Provable Near-Optimal Low-Multilinear-Rank Tensor Recovery

TL;DR

This paper introduces a provably efficient algorithm for recovering low-multilinear-rank tensors from minimal measurements, achieving near-optimal sampling complexity and high computational efficiency.

Contribution

It presents a Riemannian gradient algorithm with optimal measurement bounds for tensor recovery, leveraging tensor restricted isometry property and manifold geometry.

Findings

Reconstructs tensors with high probability from O(nr^2 + r^{d+1}) measurements.

Achieves optimal sampling complexity in the dimension n.

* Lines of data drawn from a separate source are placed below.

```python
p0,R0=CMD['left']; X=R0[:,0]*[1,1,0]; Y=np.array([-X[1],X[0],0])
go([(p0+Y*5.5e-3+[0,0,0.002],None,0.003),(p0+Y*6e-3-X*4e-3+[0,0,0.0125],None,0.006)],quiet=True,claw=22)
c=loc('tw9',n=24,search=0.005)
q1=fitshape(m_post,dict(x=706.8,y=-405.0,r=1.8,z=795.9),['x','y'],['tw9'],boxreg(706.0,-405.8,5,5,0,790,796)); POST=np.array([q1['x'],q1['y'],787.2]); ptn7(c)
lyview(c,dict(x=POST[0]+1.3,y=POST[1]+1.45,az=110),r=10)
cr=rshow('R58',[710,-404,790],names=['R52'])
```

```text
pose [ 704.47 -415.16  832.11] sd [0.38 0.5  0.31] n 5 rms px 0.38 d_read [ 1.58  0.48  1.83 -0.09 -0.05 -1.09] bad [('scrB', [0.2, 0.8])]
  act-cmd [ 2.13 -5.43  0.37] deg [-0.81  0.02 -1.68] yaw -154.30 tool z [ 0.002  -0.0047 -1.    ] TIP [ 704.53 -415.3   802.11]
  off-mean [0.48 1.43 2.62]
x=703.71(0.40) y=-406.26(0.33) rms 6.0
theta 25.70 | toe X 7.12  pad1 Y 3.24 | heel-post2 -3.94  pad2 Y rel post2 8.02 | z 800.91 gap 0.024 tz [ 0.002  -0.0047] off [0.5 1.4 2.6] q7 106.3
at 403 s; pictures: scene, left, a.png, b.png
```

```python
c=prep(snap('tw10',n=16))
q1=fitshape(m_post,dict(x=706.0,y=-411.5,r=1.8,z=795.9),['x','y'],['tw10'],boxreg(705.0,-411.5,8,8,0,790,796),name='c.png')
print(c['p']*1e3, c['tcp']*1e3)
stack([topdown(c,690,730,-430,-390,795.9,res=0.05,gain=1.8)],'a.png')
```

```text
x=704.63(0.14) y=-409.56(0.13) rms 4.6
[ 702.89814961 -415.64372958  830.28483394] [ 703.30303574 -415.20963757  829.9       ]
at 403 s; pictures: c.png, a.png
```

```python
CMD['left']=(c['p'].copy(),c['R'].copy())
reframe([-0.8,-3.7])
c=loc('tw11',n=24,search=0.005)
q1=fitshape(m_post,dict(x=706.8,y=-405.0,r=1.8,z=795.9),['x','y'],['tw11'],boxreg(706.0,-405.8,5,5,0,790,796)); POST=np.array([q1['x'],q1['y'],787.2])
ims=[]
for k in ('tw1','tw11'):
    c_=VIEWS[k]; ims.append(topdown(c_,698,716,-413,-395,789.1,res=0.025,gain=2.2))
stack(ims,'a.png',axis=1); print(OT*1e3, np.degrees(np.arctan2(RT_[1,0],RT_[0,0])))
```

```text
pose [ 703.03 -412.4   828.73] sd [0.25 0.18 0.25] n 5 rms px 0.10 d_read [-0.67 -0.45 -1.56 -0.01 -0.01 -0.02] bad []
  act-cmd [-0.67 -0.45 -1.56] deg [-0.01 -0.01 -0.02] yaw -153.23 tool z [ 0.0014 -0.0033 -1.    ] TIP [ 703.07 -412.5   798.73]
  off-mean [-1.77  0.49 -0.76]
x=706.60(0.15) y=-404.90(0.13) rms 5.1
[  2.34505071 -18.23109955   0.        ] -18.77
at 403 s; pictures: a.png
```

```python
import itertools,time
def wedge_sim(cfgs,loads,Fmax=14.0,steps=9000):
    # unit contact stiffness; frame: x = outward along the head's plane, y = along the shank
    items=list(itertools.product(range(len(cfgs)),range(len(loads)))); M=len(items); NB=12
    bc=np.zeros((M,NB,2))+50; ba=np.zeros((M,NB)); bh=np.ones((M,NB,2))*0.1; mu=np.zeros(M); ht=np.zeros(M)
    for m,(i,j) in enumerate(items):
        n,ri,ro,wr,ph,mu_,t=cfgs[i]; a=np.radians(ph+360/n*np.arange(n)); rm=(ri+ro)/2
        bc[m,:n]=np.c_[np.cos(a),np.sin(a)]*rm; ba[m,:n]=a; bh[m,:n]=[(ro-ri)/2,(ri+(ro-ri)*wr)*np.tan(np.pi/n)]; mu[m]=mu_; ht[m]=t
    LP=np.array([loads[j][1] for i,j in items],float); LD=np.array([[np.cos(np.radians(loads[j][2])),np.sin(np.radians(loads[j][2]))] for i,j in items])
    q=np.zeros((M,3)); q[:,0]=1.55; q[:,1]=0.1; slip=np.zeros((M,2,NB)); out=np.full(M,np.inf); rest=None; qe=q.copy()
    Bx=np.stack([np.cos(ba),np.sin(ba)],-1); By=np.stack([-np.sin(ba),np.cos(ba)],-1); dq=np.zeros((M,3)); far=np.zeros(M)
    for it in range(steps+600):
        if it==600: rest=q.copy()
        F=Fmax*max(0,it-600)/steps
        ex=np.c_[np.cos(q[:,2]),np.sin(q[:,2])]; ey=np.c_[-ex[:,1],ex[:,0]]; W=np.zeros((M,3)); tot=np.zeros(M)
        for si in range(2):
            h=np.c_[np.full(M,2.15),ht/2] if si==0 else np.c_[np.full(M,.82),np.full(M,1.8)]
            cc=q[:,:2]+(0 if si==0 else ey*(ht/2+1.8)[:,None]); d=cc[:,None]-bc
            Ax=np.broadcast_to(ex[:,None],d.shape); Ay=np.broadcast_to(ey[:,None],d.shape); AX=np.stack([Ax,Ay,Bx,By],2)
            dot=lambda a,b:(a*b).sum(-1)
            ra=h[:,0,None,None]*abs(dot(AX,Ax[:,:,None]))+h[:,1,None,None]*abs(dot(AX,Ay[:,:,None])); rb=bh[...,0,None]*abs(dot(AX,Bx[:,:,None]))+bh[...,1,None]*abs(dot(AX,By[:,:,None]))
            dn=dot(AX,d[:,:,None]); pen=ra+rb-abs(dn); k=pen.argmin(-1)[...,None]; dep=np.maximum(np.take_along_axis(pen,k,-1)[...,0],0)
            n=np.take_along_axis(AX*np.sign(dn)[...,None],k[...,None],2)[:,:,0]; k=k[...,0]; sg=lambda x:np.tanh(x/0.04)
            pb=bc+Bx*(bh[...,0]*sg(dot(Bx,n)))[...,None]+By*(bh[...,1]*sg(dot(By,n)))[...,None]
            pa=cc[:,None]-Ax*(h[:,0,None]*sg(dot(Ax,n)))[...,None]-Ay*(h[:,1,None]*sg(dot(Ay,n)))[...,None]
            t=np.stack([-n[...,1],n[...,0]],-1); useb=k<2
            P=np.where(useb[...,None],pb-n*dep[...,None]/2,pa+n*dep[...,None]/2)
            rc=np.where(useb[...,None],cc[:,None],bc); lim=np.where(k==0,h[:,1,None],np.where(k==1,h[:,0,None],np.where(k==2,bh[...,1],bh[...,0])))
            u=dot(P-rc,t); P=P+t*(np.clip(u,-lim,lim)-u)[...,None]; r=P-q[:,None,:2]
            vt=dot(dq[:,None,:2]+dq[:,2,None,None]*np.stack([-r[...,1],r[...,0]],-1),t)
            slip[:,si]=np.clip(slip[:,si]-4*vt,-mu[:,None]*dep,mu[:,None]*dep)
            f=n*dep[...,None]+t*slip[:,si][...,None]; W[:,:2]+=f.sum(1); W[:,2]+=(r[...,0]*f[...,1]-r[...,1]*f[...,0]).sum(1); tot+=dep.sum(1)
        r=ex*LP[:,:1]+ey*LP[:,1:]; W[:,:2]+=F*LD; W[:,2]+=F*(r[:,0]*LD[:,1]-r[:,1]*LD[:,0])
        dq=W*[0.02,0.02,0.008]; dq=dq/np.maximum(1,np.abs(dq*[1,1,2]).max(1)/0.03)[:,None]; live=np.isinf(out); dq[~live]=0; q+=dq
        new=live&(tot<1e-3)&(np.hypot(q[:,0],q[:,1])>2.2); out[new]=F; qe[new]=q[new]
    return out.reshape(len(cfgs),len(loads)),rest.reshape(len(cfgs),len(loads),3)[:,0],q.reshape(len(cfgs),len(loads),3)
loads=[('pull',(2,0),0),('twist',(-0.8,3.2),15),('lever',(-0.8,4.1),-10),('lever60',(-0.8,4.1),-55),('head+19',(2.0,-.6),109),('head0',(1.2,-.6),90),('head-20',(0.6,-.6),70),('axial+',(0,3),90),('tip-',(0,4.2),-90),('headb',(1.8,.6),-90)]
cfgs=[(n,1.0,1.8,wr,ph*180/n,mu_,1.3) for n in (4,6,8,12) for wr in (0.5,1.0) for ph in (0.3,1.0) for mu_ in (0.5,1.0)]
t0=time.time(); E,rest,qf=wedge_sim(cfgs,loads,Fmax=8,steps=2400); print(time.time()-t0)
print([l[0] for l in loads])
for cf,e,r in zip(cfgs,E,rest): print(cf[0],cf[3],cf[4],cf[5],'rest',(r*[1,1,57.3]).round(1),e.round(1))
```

Uses efficient higher order SVD on small tensors for computation.

Abstract

We consider the problem of recovering a low-multilinear-rank tensor from a small amount of linear measurements. We show that the Riemannian gradient algorithm initialized by one step of iterative hard thresholding can reconstruct an order-$d$ tensor of size $n\times\ldots\times n$ and multilinear rank $(r,\ldots,r)$ with high probability from only $O(nr^2 + r^{d+1})$ measurements, assuming $d$ is a constant. This sampling complexity is optimal in $n$, compared to existing results whose sampling complexities are all unnecessarily large in $n$. The analysis relies on the tensor restricted isometry property (TRIP) and the geometry of the manifold of all tensors with a fixed multilinear rank. High computational efficiency of our algorithm is also achieved by doing higher order singular value decomposition on intermediate small tensors of size only $2r\times \ldots\times 2r$ rather than on tensors of size $n\times \ldots\times n$ as usual.